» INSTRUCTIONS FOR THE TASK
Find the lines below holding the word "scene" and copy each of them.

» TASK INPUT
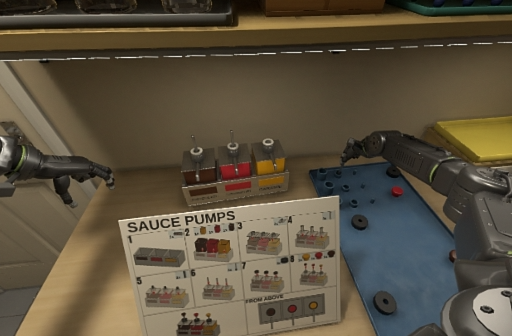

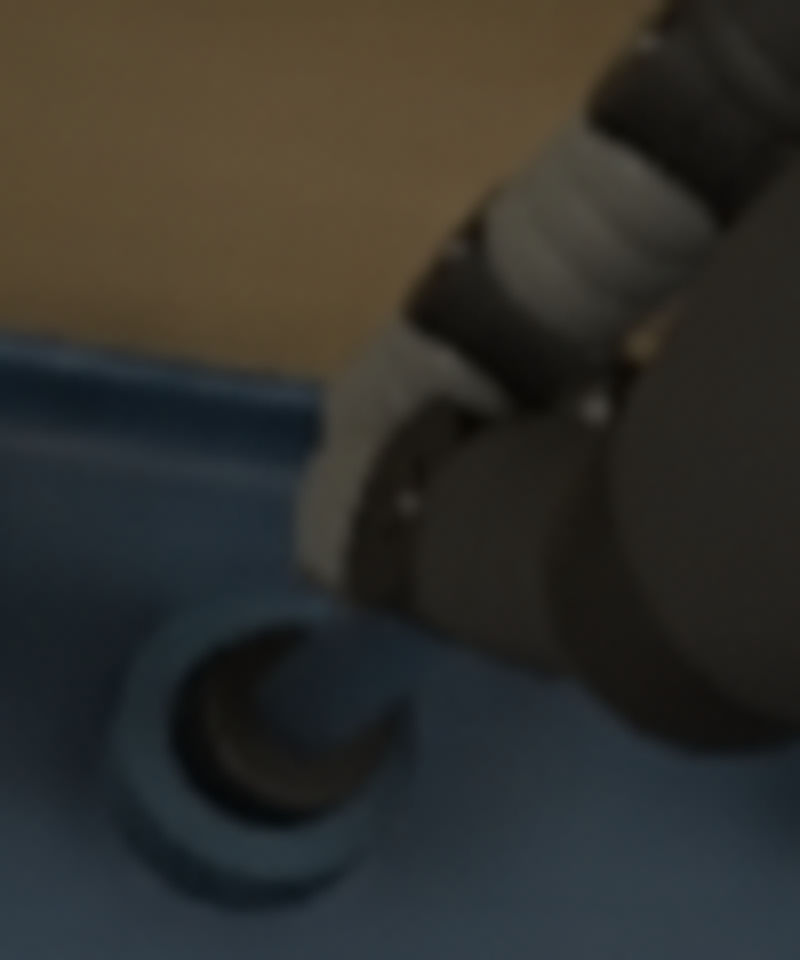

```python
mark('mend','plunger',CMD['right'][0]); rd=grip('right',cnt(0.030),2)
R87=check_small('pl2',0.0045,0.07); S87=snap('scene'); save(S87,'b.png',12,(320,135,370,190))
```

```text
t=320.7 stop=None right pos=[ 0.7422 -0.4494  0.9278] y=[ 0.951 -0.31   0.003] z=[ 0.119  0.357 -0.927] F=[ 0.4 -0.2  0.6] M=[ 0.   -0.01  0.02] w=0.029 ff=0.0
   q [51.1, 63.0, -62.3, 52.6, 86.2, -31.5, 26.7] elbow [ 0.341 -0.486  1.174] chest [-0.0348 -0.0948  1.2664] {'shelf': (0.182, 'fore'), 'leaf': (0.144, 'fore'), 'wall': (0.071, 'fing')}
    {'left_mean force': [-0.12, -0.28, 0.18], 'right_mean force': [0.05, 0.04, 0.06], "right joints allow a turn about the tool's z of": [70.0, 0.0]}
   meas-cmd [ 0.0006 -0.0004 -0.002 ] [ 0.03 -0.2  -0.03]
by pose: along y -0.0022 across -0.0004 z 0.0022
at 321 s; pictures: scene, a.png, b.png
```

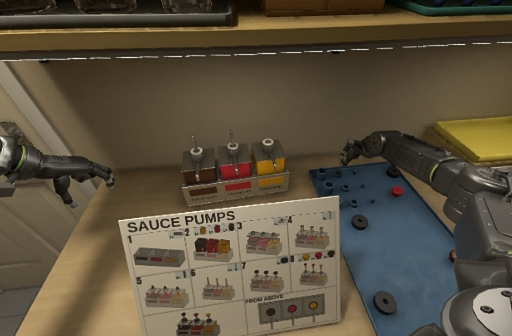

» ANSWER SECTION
R87=check_small('pl2',0.0045,0.07); S87=snap('scene'); save(S87,'b.png',12,(320,135,370,190))
at 321 s; pictures: scene, a.png, b.png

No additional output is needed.